What we think is more likely to happen is that the tools themselves used to create the parts for the project will get smarter and better, and the tools to help coordinate their assembly will get better, but much of the physical work will still be done by people. Semi-automated tools working together with skilled people will make the projects easier and faster, automated tools won’t replace the people for this step. A great example of this is all the awesome work going on in automated layout, where a robot draws or marks out where the walls, ducts, electrical, plumbing, etc. goes on the site, directed from the BIM / CAD models. The affordable and small robot makes the people doing the actual construction work more effective and productive, less likely to make mistakes, and more likely to see problems before they get too far into the project. Instead of trying to ‘solve’ the entire problem of construction assembly via robotics, even really smart AI-empowered robotics, which would cost a fortune and still not be 100% right, I see much more success in smaller, cheaper robots / AI that is just looking to empower the skilled workers already present.
Utilization
This final step is where the project is complete, and is now being used, and hopefully being studied for how well it’s actually working and/or minor follow up edits done to improve how it’s working.

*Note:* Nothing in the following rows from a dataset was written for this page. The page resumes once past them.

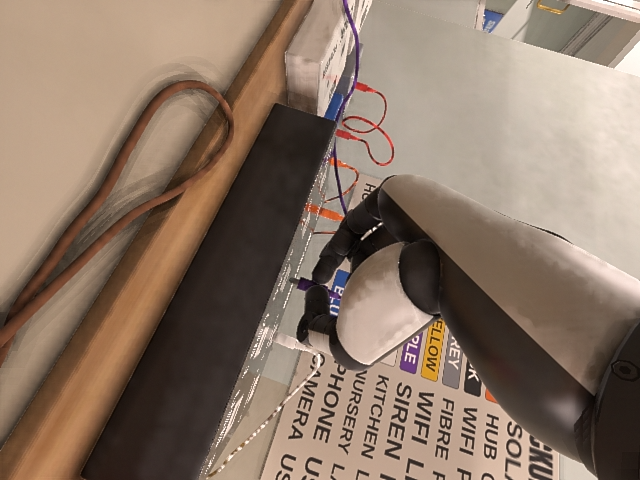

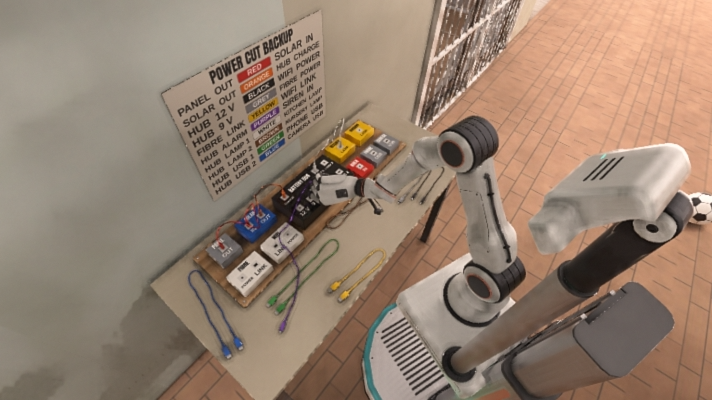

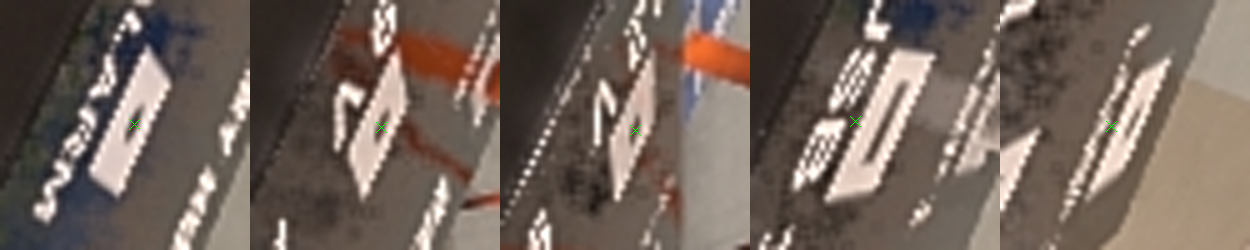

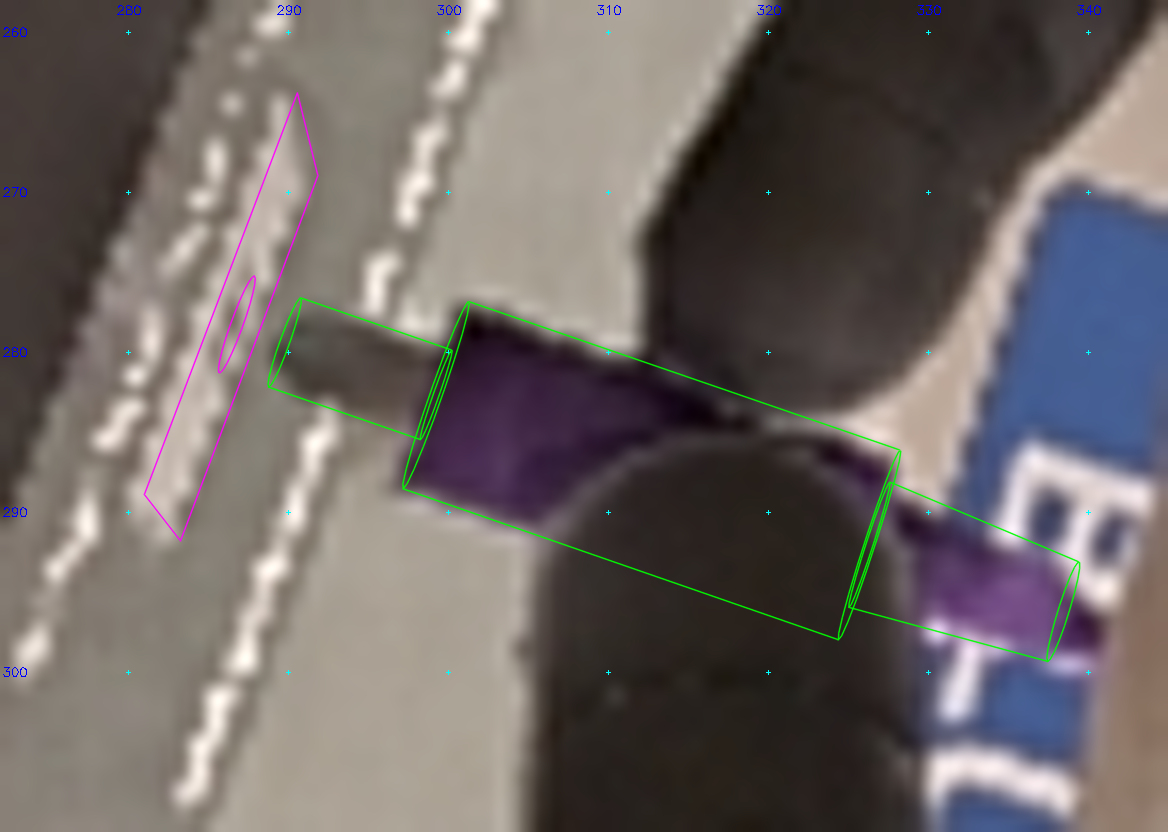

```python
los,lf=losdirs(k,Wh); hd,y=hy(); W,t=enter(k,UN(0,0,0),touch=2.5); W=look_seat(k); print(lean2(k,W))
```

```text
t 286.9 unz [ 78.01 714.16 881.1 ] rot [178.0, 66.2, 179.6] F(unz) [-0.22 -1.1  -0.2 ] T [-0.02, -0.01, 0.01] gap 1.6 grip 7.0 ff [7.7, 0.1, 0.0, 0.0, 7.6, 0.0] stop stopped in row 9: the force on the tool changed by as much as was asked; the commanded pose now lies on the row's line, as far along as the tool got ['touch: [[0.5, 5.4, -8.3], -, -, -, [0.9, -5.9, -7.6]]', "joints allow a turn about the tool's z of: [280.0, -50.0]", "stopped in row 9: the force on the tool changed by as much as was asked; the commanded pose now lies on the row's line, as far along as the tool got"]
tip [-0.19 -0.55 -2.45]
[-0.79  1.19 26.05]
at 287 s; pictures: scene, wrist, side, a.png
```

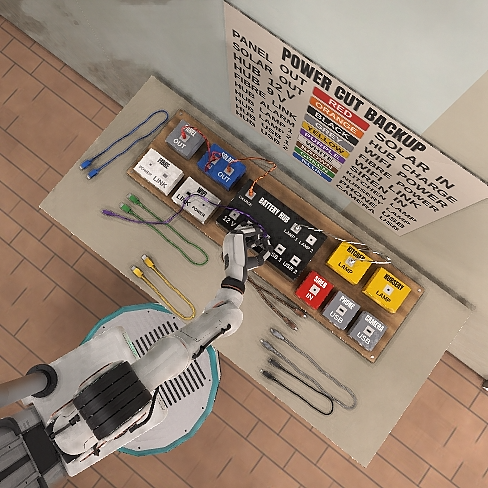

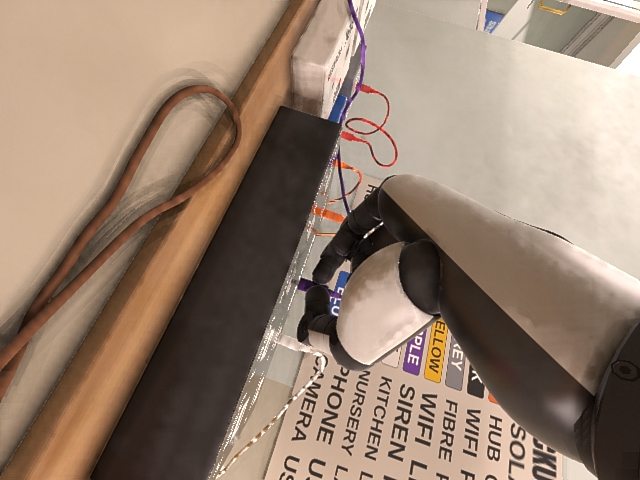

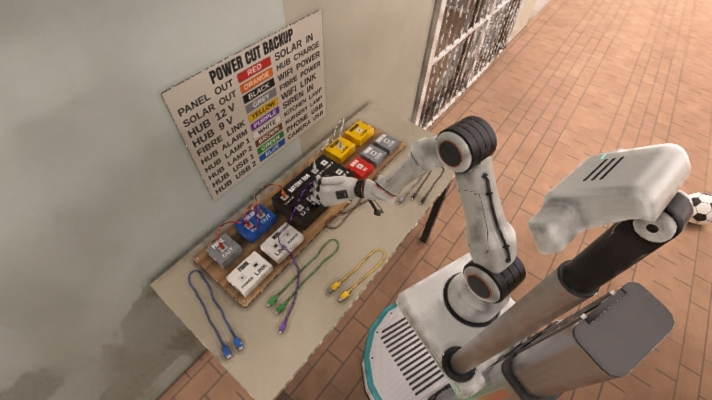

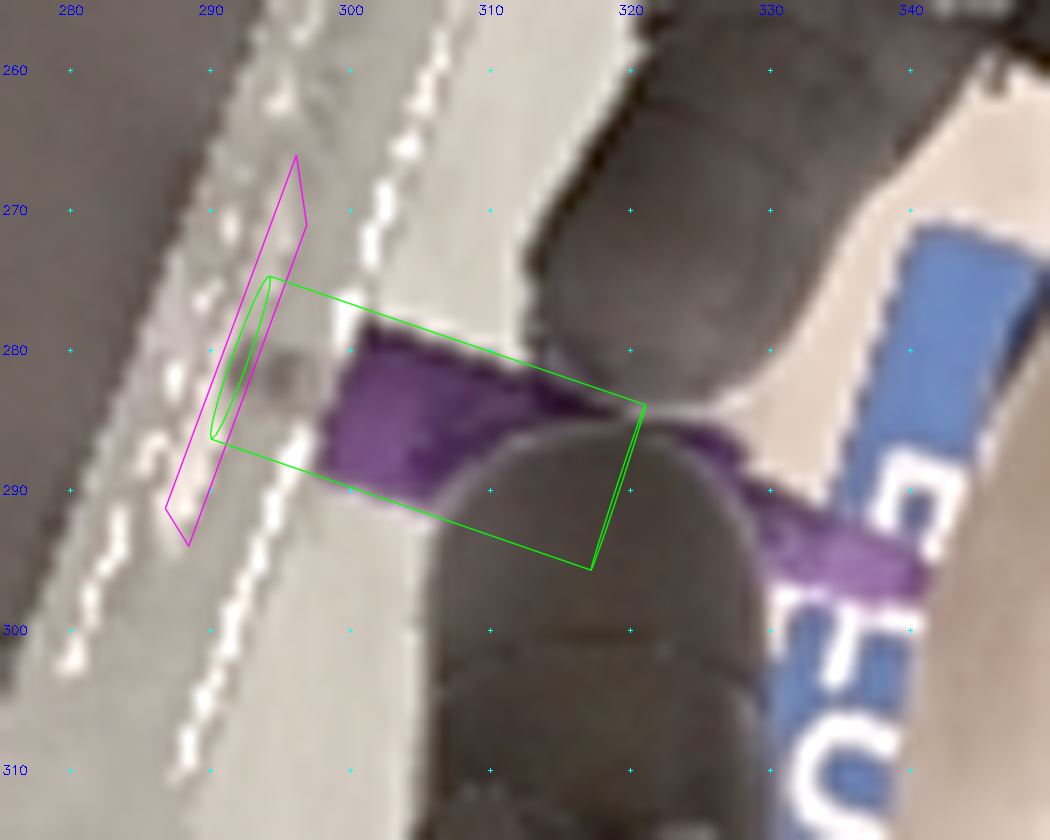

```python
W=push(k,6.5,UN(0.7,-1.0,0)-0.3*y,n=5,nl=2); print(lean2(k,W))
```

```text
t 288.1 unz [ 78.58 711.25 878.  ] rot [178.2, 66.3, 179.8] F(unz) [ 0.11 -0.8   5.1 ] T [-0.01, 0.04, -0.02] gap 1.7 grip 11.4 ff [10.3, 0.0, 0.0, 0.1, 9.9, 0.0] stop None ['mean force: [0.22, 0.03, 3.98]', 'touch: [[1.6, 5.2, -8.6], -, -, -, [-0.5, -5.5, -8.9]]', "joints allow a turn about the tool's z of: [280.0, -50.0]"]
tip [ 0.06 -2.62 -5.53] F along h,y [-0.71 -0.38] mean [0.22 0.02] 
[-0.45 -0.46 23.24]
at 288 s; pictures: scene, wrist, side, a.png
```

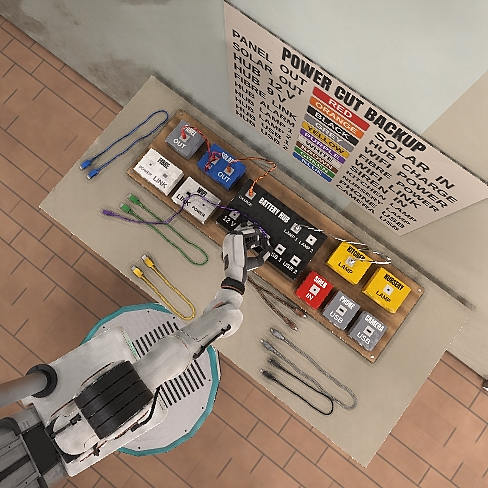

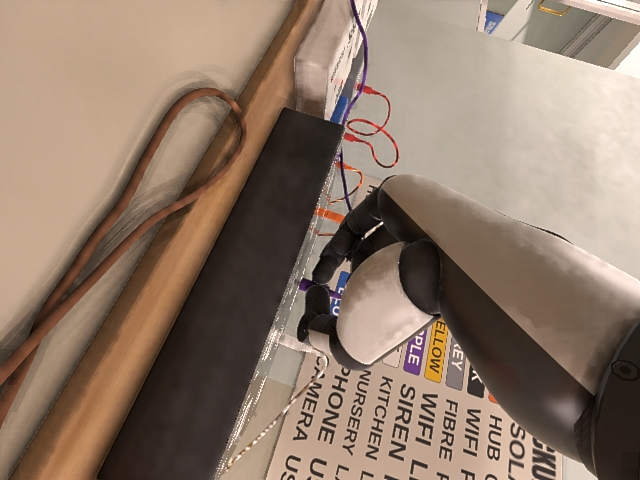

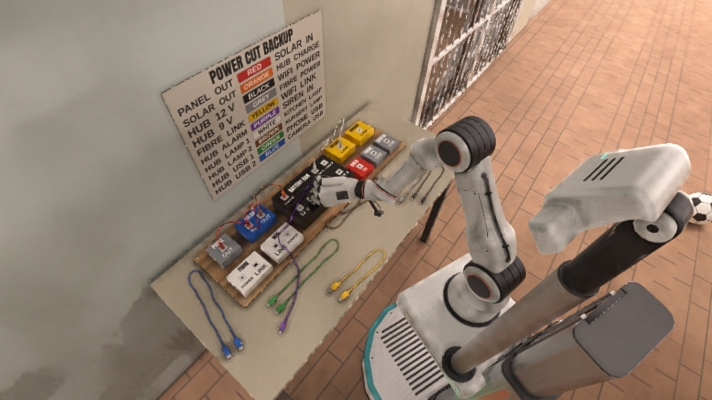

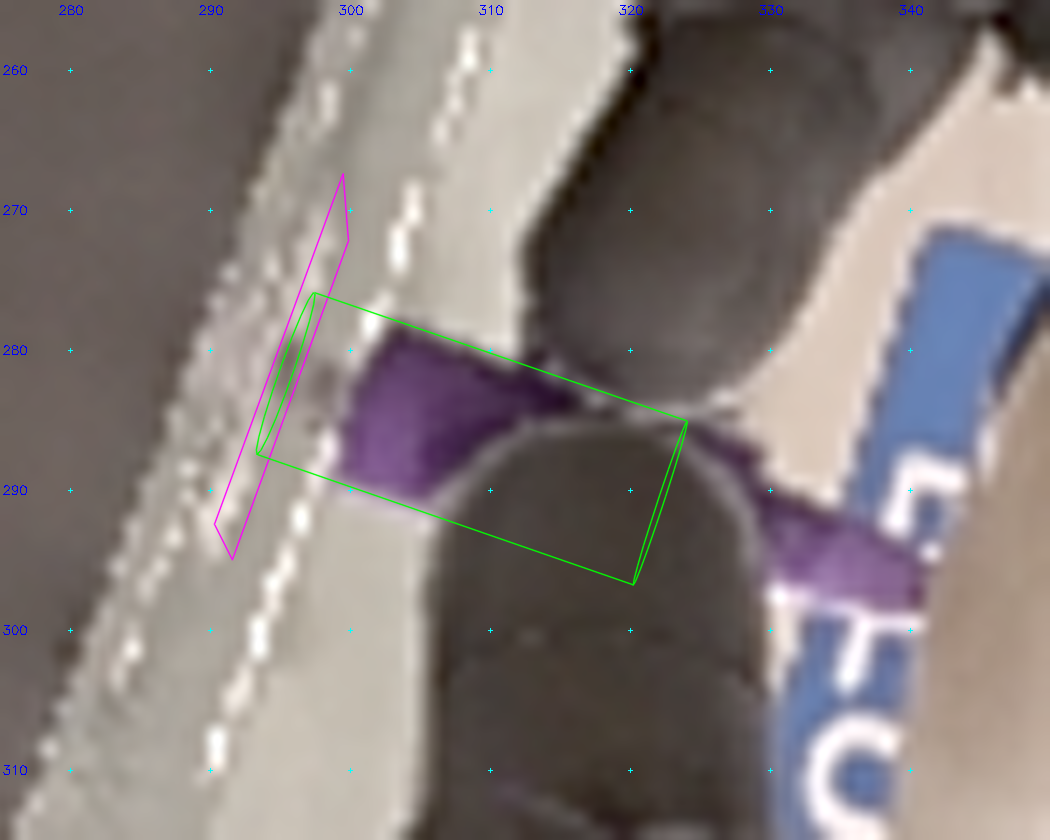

This step is one where AI-driven automation could make a huge impact as well in helping identify problems and assess the performance of the project in ways that are currently too expensive to easily measure. Just a few simple cameras, cheap sensors, and a smart trained model could do what you’d normally have to hire expensive consultants to manually do. Or could make the tools that larger retail and entertainment companies already use in this space more accessible to smaller businesses that might want to measure things like ‘engagement’, ‘customer satisfaction’, a building’s energy footprint, or other post-occupancy studies.
The Robots are Here…
So the genie is out of the bottle, and AI-driven tools are here to change the construction industry in some big, bad, and awesome ways over the next decade, and I think it’s only going to accelerate from here.
Personally I’m very excited about it all! But don’t hide in ignorance and think your particular role within the construction industry is ‘safe’, instead I’d say to work on those ‘soft skills’ in understanding people better along with learning how to leverage these amazing AI-empowered tools to meet those people’s needs even better than before!